生半な相手では勝てるはずがない。ならば最高の素材を、最高のやり方で。やり方が正しいかどうかはともかく、普通にやっていては高が知れている。知れていないレベルのやり方で行使してこそ勝ち目も生まれる。漫画での勝率0.1%は生存フラグと言う事など知る由もないが、それでもいけると言う確信はあった。
(余計な魂は一つもない……先生に約束したからな。でも先生、僕はあくまでも魔王なんですよ)
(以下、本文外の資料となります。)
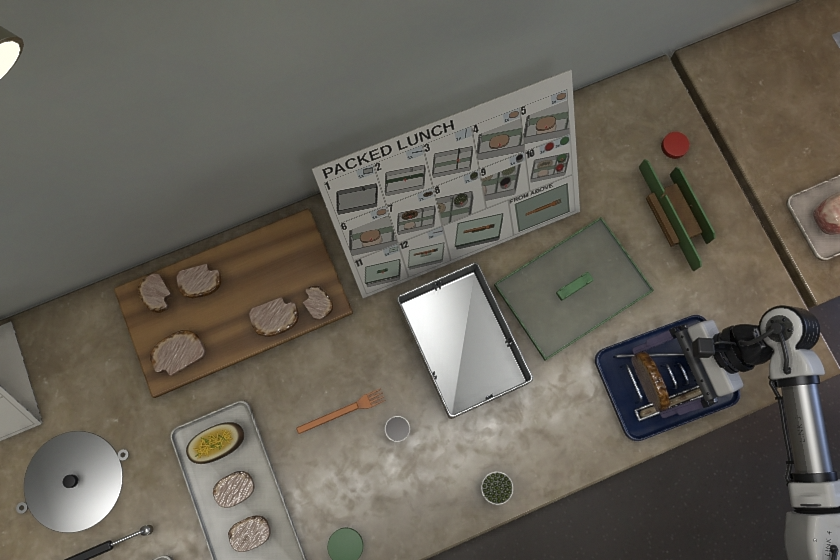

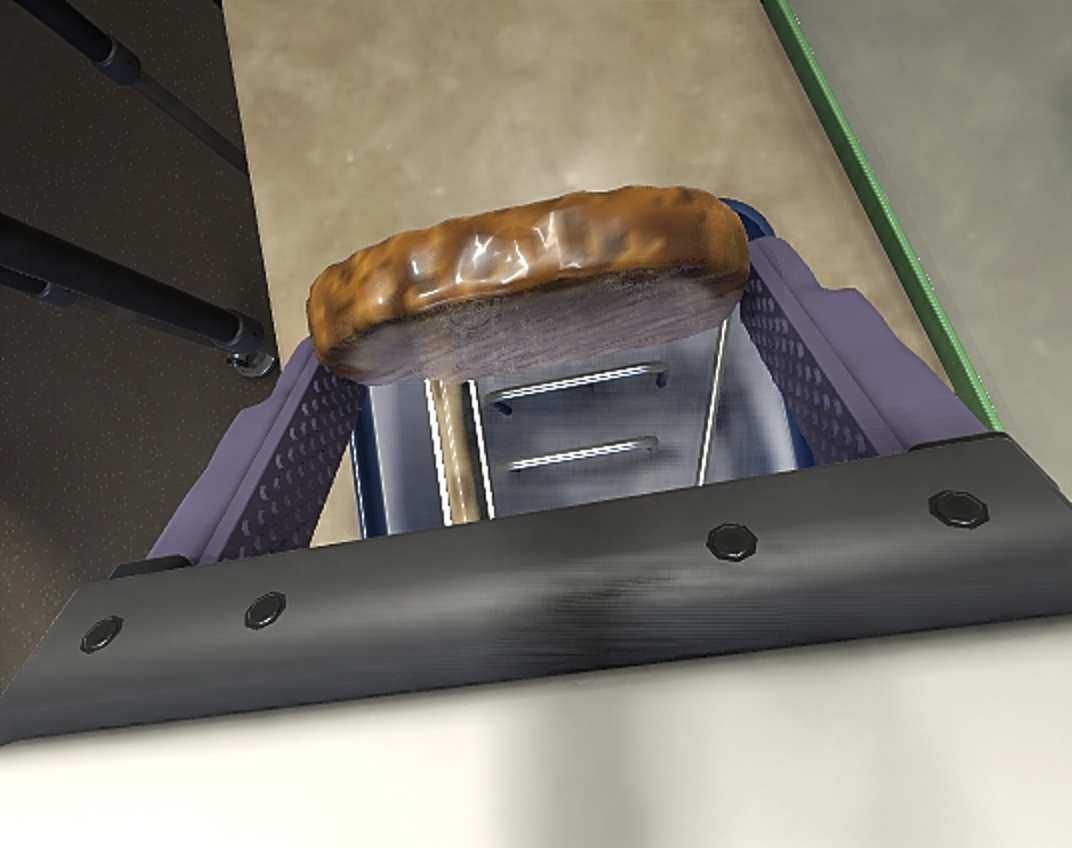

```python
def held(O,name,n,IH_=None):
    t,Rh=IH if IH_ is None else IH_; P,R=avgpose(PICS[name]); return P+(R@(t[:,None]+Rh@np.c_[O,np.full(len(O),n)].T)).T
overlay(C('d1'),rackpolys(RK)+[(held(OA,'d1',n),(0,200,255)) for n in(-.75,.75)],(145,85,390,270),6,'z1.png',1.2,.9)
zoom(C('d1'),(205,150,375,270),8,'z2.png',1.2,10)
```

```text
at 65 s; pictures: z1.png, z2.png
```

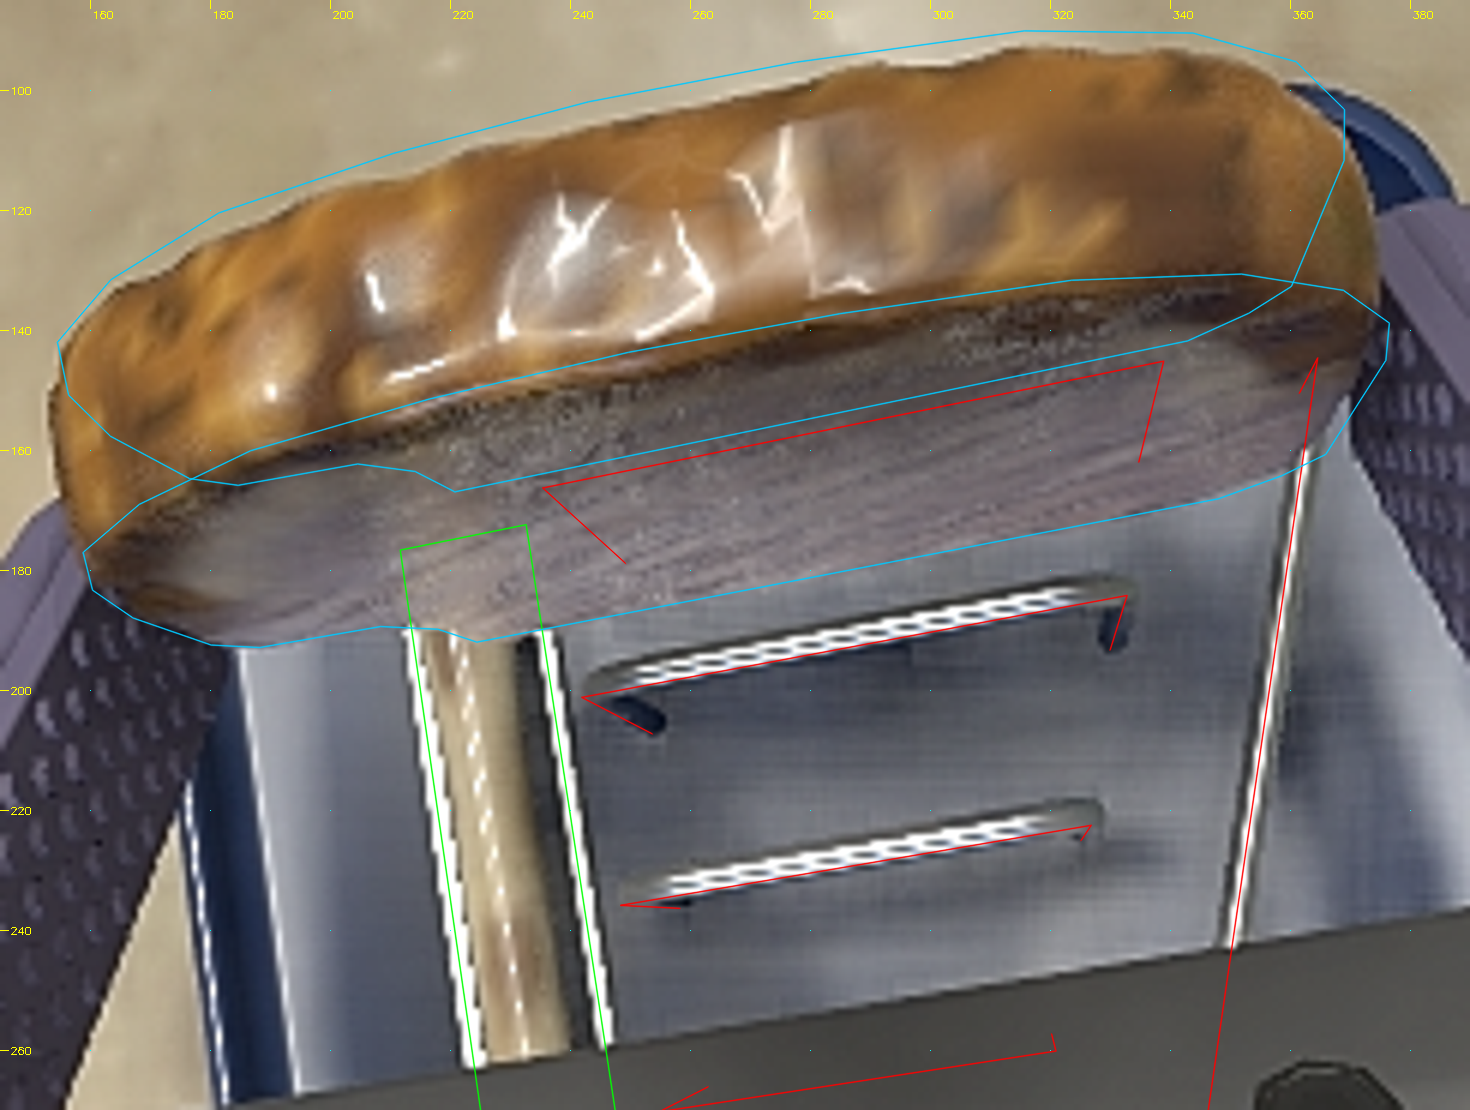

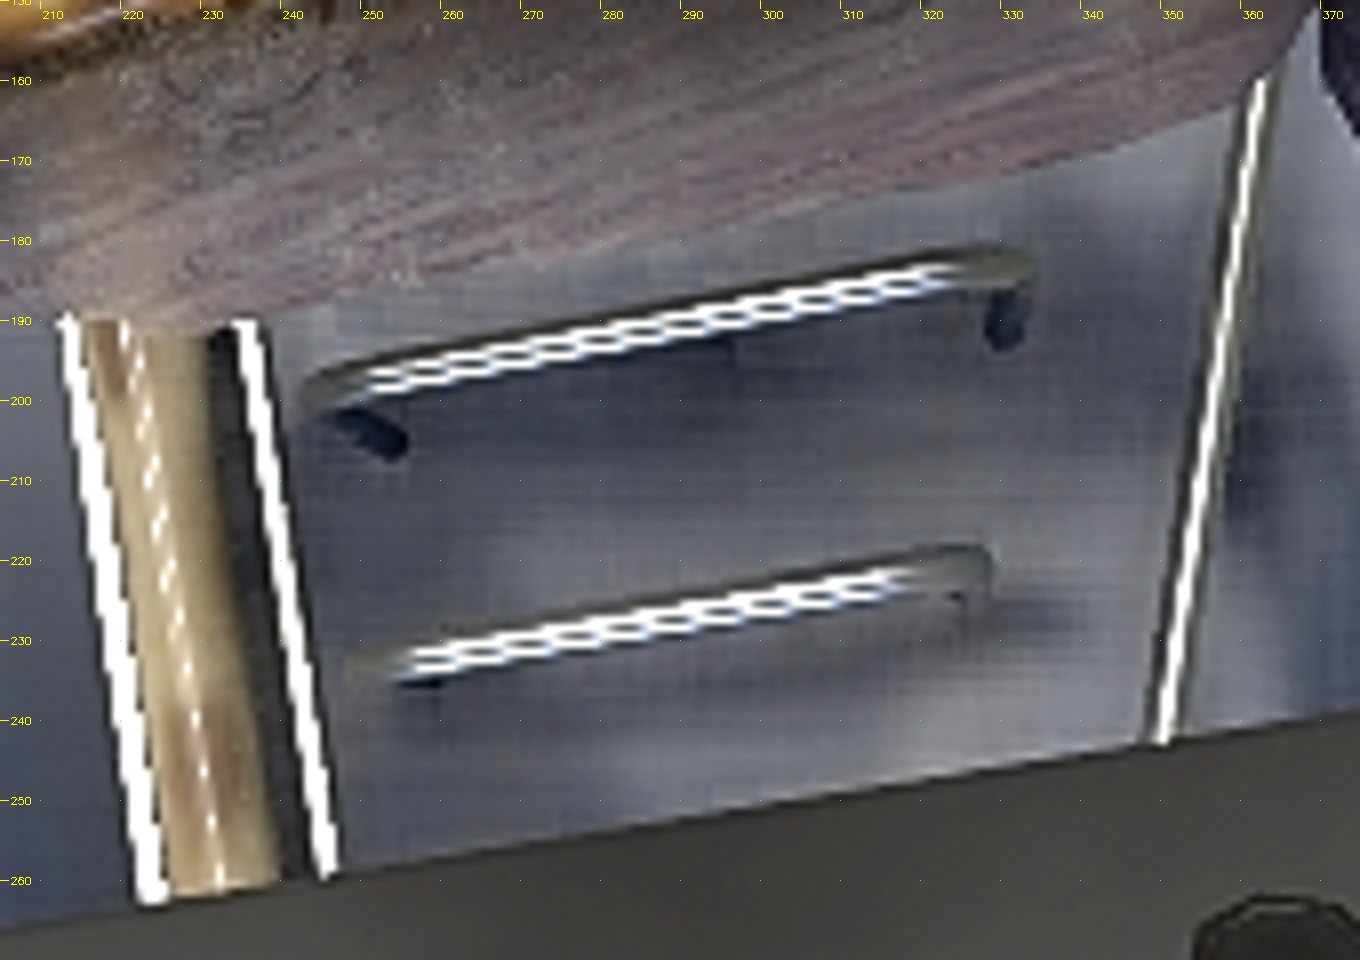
心の中で伊佐雄太・半月の間自分のことを真摯に見てくれた恩師に頭を下げながら、アフシールJr.は伊佐家の玄関に向けてその魔力を放出した。
「ああっ!」
ガーゴイルたちに邪魔をされていたコーファン、ハーウィンの救援によりようやく自由になったコーファンは、アフシールJr.の魔力の行き先を目の当たりにして悲痛な叫び声を上げた。そして顔を青く染めてしまい、動きを止めてしまった。
目的は達成したとばかりに肩で息をしながら飛び上がるアフシールJr.の足元には、一人の女性が倒れていた。
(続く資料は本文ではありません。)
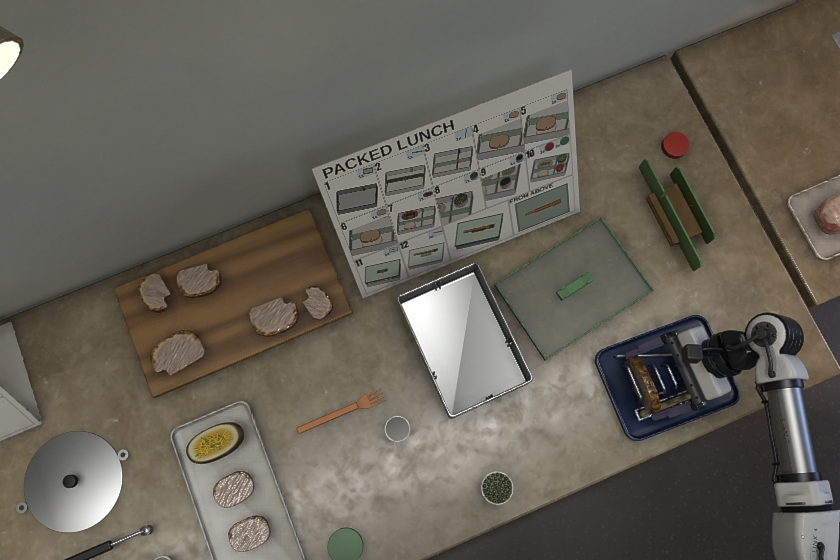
妖精たち以外の女性など、伊佐家の人間しかいない世界。窓の傍には諦めに満ちた表情をした伊佐雄太と伊佐総司、その後ろには深くため息を吐く伊佐久美と伊佐由美がいる。泰次郎は行き場をなくした両手をぶらつかせながら、伊佐祐樹に抱きつかれている。
――――そう。
「インキュバス!」
「はい!」
アフシールJr.は妖精たちが絶望に沈んでいる隙に高く飛び上がり、先ほど自分たちをこの世界に連れ込んだのと同じ柱――――しかし今度はかなり短いが――――へと突っ込んだ。そこには勝ち誇った表情のインキュバスが、柱の中から落ちて来る何かを受け止めていた。
「さあ!」
「やあああああ……ああああ!!」
「ああハーウィン……!」
ハーウィンとジャンの突撃は、ギリギリの所で間に合わなかった。魔物たちとの戦いで更に時間を喰ったジャンとハーウィンは、改めて最高速で最短距離を飛んで来たつもりだった。
だがジャンが突き出した剣はアフシールJr.の脇腹をえぐるのがやっとであり、アフシールJr.の目的を阻止する事はできなかった。
「てめえ……! 逃げたと思いきや!」
「もうこれしか勝つ方法はない。最高の魂を使って」
「最高のやり方で仕上げた、魔物だ……」
今のジャンの一撃で服が破れ出血が発生したアフシールJr.であったが、その顔は紛れもない勝者のそれだった。
「……心臓は止まっていない」
「まさか生きたまま……」
生きた人間から魂を無理矢理に採取する、交換する事すらなく魂を奪い取る。これは父親すら試した事のない最後の手段であり、余分な魂をひとつも残さなかった自分に少し不甲斐なさを覚えもした。しかし手に入れたての活力のある魂を、もっとも強い肉体に突っ込んだらどうなるか。魂と言うのは、肉体を離れたと同時にその活力が落ち始める。
「インキュバス、よくやってくれたよ!」
「弱い女性を救うのは私の役目ですから」
――――救う、確かにその通りかもしれない。だがその女性の肉体から魂が抜けても心臓が止まっていない事を知ったコーファンとハーウィンは、あまりにも自分勝手なアフシールJr.とインキュバスの救い方に怒りを抱いた。そして伊佐家の人間の絶望に満ちた表情に打ちのめされるかのように、抜け殻となった伊佐玖子の肉体から手を離した。
そして伊佐玖子の魂は、魔物の肉体へと突っ込まれた。そう、サキュバスの遺体へと。